Your allocator ( malloc ) decides it needs more virtual address space (its internal chunks/arenas are exhausted).
The allocator issues a syscall ( mmap or sometimes sbrk / brk ) requesting a contiguous virtual region of some size (an allocator-chosen chunk, e.g. 4 MiB).
The kernel creates a VMA (e.g. vm_area_struct on Linux) covering that range and returns the base address to the allocator.

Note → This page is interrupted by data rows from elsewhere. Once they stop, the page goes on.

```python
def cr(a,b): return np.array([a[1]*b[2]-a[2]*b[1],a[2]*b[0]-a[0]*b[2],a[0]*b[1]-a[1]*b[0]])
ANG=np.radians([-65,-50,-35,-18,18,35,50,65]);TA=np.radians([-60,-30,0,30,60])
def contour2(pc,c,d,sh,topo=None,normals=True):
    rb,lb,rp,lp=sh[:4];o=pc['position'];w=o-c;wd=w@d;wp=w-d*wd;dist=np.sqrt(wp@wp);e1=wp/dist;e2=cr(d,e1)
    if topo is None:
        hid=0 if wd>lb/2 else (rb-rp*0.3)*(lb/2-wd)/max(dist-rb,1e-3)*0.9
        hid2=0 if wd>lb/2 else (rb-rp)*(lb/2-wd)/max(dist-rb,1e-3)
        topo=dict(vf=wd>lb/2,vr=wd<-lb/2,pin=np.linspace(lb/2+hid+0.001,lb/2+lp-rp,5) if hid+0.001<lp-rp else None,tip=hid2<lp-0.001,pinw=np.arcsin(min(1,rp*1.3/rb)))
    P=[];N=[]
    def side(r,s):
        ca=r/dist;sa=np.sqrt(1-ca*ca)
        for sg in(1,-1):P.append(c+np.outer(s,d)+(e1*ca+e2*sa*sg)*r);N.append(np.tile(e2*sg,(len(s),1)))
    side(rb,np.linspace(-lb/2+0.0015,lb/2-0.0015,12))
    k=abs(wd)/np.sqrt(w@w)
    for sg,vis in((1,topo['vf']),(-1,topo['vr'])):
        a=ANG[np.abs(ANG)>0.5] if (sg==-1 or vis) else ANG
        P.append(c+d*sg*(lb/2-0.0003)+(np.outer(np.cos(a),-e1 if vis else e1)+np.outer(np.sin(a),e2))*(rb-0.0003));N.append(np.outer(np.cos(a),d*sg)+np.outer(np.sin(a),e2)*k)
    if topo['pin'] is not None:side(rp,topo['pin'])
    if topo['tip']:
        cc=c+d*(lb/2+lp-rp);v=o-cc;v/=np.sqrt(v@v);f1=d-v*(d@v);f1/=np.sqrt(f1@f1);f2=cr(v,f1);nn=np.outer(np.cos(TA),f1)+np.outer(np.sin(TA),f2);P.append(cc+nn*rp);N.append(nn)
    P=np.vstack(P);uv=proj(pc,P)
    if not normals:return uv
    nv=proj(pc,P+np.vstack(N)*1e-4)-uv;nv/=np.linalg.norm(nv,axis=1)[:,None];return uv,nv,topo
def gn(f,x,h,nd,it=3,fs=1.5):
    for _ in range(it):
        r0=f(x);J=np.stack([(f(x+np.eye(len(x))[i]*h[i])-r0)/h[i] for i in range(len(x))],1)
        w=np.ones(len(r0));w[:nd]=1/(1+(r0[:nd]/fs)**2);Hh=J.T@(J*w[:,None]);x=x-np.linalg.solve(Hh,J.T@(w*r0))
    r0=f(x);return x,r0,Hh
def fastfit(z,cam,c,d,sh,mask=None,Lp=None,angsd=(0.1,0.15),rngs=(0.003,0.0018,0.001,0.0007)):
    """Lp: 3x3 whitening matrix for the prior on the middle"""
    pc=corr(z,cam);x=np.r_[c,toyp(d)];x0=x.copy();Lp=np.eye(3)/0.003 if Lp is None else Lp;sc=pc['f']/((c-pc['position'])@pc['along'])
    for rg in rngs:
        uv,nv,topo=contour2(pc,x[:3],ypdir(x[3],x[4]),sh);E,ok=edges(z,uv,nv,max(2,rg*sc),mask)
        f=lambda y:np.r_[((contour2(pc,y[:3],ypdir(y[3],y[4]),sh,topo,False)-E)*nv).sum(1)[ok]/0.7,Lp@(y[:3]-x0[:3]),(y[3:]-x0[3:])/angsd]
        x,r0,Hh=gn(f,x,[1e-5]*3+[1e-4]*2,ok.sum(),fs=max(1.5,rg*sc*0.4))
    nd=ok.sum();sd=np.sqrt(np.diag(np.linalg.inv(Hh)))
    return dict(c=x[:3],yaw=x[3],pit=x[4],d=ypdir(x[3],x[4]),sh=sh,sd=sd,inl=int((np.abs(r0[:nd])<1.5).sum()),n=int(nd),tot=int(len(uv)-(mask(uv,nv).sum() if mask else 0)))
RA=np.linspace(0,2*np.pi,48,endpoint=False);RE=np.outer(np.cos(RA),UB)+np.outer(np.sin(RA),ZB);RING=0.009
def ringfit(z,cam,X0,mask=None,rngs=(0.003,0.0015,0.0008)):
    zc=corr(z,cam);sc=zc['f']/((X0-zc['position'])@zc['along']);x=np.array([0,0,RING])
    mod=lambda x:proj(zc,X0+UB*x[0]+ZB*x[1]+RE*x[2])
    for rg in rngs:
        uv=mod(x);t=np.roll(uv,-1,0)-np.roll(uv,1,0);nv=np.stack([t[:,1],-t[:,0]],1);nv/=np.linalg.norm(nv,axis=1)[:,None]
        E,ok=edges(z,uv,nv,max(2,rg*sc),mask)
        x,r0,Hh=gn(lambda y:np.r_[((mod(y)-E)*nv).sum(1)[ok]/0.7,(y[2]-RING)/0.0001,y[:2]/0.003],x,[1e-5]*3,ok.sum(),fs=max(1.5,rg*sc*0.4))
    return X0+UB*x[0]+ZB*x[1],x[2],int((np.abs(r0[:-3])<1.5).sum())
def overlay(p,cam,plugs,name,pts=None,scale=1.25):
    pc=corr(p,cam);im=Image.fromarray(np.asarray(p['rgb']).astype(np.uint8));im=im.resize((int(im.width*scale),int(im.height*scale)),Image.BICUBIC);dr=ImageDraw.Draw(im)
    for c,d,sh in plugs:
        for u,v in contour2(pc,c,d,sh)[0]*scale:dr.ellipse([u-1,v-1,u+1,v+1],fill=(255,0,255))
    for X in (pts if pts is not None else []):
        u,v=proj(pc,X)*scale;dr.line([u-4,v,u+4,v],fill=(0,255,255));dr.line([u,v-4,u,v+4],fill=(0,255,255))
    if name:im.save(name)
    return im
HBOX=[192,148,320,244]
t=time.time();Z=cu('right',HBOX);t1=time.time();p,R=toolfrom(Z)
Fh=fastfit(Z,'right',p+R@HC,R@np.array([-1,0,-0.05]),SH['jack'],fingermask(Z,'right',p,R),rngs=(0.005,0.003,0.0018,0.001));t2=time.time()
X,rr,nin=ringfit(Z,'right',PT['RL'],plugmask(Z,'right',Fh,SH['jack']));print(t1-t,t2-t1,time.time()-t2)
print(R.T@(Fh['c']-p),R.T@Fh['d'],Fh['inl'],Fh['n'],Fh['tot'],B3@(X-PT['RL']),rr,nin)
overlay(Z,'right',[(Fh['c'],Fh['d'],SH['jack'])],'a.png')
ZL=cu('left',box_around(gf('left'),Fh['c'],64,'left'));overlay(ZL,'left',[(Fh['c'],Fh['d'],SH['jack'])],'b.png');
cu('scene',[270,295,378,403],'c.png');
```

No physical pages are necessarily assigned yet — only virtual address space is reserved.
The allocator records that new region in its own metadata (free lists, bitmaps, arena/chunk tables) and hands out pointers for subsequent malloc / new requests from that region — no further mmap needed while that region has free space.
When the program first accesses pages inside the region the CPU triggers page faults and the kernel assigns physical frames (demand paging).
If the allocator later frees enough whole pages or decides it no longer needs the region, it may call munmap (or shrink with brk ) to return the virtual range to the kernel.